Last week, the National Labor Relations Board’s general counsel announced its position that McDonald’s Corporation can be considered a joint employer with its franchisees for purposes of unfair labor practice claims. This position reverses decades of established law with respect to franchisor/franchisee liabilities for labor and employment claims, and if upheld could cause significant disruption among franchised businesses.
McDonald’s has been the subject of numerous recent NLRB complaints, including claims that employees who sought to unionize restaurants were discriminated against, harassed or terminated. The NLRB only has legal jurisdiction over employers, and traditionally, the franchisor has not been defined as an employer for purposes of labor law coverage. Franchisors typically do not exercise control over the terms and conditions of their franchisee’s employees and therefore are not considered statutory employers.

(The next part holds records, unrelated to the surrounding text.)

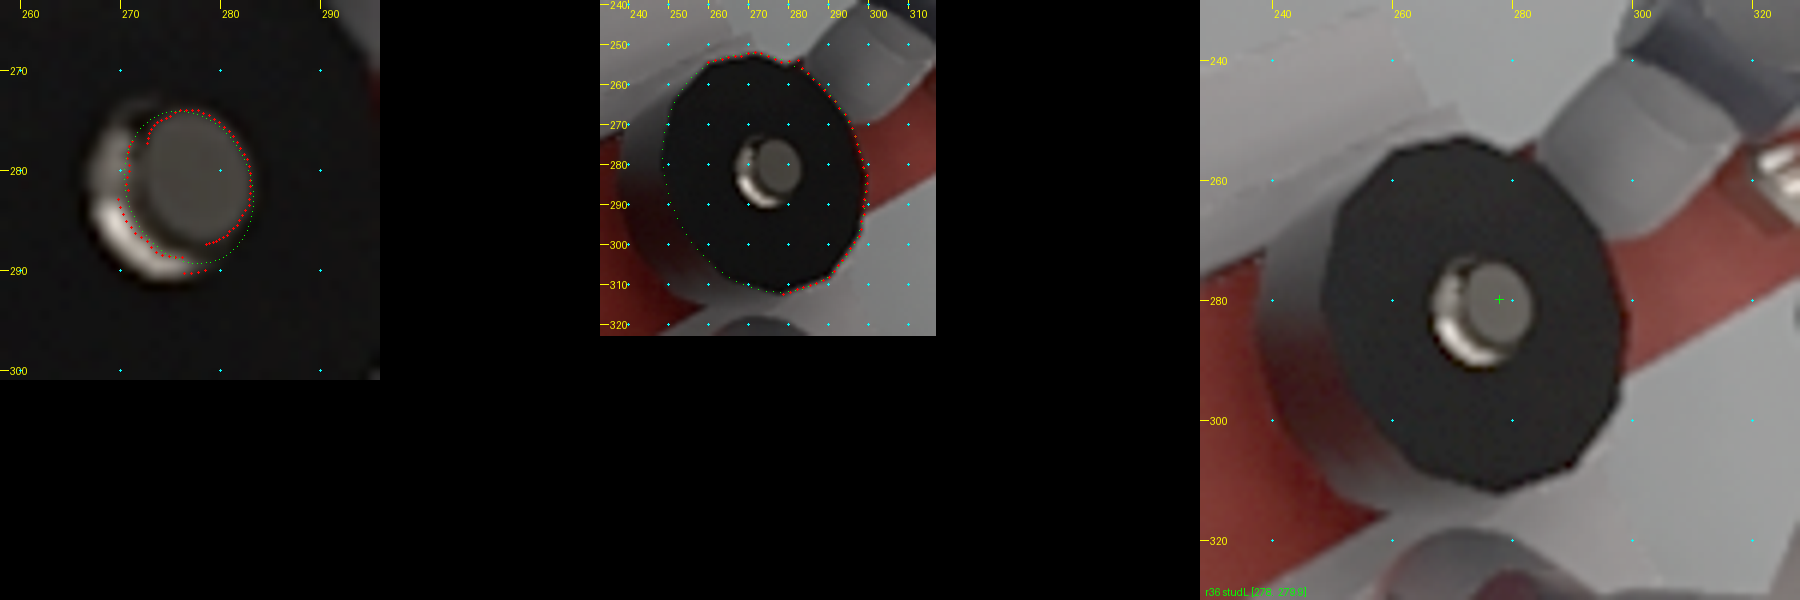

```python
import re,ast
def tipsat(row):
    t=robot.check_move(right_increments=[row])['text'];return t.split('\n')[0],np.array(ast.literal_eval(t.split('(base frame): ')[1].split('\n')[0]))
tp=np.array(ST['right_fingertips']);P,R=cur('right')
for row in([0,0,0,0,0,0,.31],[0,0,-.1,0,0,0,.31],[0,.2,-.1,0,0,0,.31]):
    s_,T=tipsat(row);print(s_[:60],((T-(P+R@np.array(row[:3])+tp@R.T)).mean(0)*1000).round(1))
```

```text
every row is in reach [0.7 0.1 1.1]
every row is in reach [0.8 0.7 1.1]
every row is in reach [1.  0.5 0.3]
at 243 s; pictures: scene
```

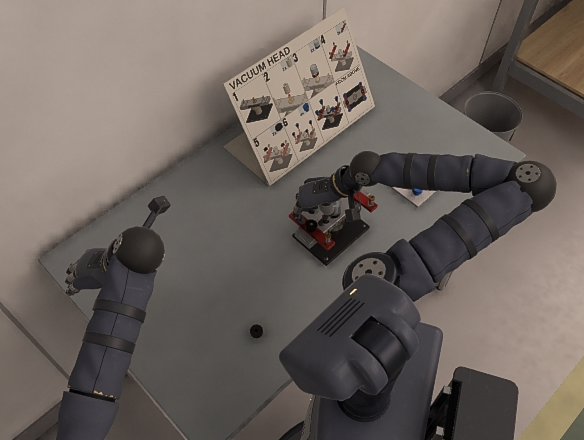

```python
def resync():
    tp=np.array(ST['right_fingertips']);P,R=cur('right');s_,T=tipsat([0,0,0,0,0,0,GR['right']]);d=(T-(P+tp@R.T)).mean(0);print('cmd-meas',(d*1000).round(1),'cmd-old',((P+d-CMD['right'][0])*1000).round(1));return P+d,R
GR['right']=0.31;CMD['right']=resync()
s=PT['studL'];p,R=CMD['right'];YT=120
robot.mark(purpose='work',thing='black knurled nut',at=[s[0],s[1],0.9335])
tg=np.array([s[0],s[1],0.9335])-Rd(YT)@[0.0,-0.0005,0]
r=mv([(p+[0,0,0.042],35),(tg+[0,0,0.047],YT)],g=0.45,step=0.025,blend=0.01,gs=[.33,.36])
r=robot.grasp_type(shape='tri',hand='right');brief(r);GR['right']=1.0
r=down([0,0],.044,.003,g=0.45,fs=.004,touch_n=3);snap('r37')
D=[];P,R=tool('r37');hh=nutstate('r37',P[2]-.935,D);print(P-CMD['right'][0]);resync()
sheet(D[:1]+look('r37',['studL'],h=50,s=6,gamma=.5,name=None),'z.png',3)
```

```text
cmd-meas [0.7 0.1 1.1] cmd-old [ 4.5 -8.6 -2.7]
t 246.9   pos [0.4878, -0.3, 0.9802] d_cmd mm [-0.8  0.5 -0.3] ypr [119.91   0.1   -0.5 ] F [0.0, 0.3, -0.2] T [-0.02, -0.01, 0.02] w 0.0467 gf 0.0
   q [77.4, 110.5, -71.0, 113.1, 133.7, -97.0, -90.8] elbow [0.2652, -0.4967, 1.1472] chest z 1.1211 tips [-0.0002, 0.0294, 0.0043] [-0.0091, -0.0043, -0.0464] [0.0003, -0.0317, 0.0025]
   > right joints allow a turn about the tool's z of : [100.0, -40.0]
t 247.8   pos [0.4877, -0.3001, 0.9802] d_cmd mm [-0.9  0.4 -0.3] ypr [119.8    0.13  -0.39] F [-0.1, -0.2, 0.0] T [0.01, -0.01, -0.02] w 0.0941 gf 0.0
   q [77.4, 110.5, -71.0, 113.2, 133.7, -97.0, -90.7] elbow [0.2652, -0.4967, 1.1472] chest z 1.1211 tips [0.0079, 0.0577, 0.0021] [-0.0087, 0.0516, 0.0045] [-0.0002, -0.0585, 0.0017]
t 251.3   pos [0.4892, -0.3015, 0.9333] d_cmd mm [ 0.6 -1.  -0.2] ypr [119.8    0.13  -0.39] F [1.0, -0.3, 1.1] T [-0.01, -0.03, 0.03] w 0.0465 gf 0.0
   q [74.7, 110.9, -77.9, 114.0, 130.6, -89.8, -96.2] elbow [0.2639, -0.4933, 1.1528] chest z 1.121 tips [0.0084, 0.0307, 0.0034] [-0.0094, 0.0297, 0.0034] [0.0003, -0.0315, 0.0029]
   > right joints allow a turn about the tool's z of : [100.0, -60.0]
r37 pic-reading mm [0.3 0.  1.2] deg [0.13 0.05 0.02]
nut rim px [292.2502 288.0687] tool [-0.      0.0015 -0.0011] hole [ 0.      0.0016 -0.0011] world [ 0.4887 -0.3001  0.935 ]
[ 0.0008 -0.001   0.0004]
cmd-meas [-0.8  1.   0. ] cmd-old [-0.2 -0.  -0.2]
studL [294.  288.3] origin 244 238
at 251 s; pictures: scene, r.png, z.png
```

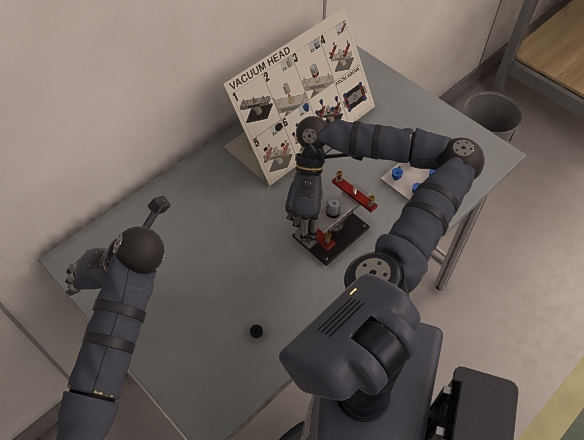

The NLRB general counsel is now taking the position that McDonald’s and the franchisee are joint employers that are both equally liable for unfair labor practice claims. The general counsel justifies this position by claiming that in McDonald’s case, the franchise agreement allows it to exercise sufficient control over employment matters for the parent company to be considered a joint employer. This includes visits by McDonald’s to franchised locations, and assessments of the franchisee that include its training, scheduling, wage rates, retention and other employment criteria.
McDonald’s immediately announced its intent to oppose this characterization. The general counsel’s legal position is not necessarily that of the full NLRB. It will be subject to review by the Board and eventually by federal courts. However, this announcement means that franchisors are immediately subject to prosecution of unfair labor practice claims by the NLRB general counsel. If upheld, this means that franchisors could be jointly and severally liable for labor violations by their franchisees.